Sammie and Princess are doing just fine, thank you. So fine that Sammie Duerring doesn’t quite understand the fuss.
True, her first year at Meredith College in Raleigh required some adjustments for this Union Pines honors graduate. The intellectual atmosphere was more intense, requiring deeper thinking. She had never lived away from home. She didn’t know anybody. As with most freshmen, occasional panic happened.
But Sammie isn’t like most freshmen. Sammie is blind. Princess — her roommate and constant companion — is a Bernese/Labrador guide dog.
Last November, The Pilot chronicled Sammie’s transition from home to dorm, from familiar and safe to new. Now, a progress report on this unusual and inspiring young woman.
Recap: Samantha Duerring, the fourth child in a military family, was born 12 weeks premature, weighing a bit more than 2 pounds. At three months she was diagnosed with retinopathy of prematurity (ROP). Although legally blind she was able to discern light and shadows, also bright cartoon characters if held close. This ability has faded.
“I was devastated,” said Judy Duerring, Sammie’s mother, of the diagnosis. “I didn’t know how to handle it. I prayed a lot and kept researching.” Sammie handled it better; her third grade teacher told Judy “Your daughter has what it takes.” Later, she was described as academically gifted.
Outside the classroom, life was less fulfilling.
“I used a cane,” Sammie said. “People avoided me like the plague. I’d just sit in a corner.”
Everything changed when, at 13, Sammie was paired with a MIRA dog. MIRA, a Canadian nonprofit founded in 1981 for the purpose of breeding, training and matching guide dogs with visually impaired 11 to 18-year-olds, is the only organization serving children. MIRA Foundation USA, established in Pinehurst in 2009 by Bob and Elaine Baillie and Guy Bouvier, provides dogs free of charge to children nationwide.
The impact was enormous: “Having a dog gives you freedom, like having a car,” Sammie says. “A dog is a bridge, a right arm, a friend.”
Sammie chose Meredith because of its relatively small fenced-in campus, all-female student body, and location; freshman year she came home every weekend. She was assigned a single room near the dining hall. Adjustments — like toileting stations — were made for Princess. They practiced routes to classroom buildings.
“If I need help I just ask someone,” Sammie says. “But there comes a point when I want to say ‘Thank you, but I can do it myself.’”

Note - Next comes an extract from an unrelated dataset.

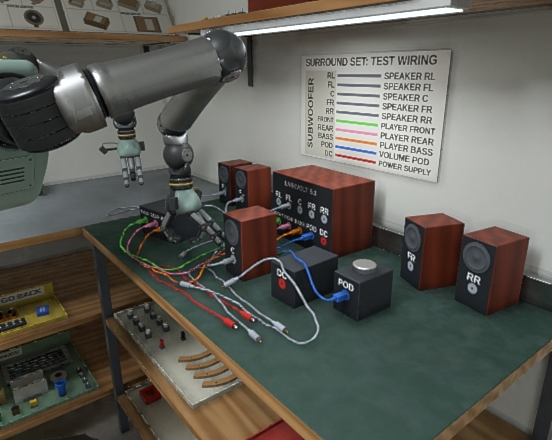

During the 2016 interview Sammie admitted some initial apprehension: “Not being a little nervous is akin to arrogance,” she said, describing her first night in the dorm as “A mix of wow, this is awesome and what did I get myself into.”
Into the dean’s list, for openers.
Looking back, Sammie says it took a semester to settle in. After that, “I’m good.”
Sammie returned to Meredith more than good. She moved out of the familiar freshman dorm like everybody else. Princess, she reports is “the most popular girl on campus.” She does her own laundry and no longer comes home every weekend. The only place she needs help is in the dining hall, where even a sighted person might have trouble managing a tray and a dog’s harness.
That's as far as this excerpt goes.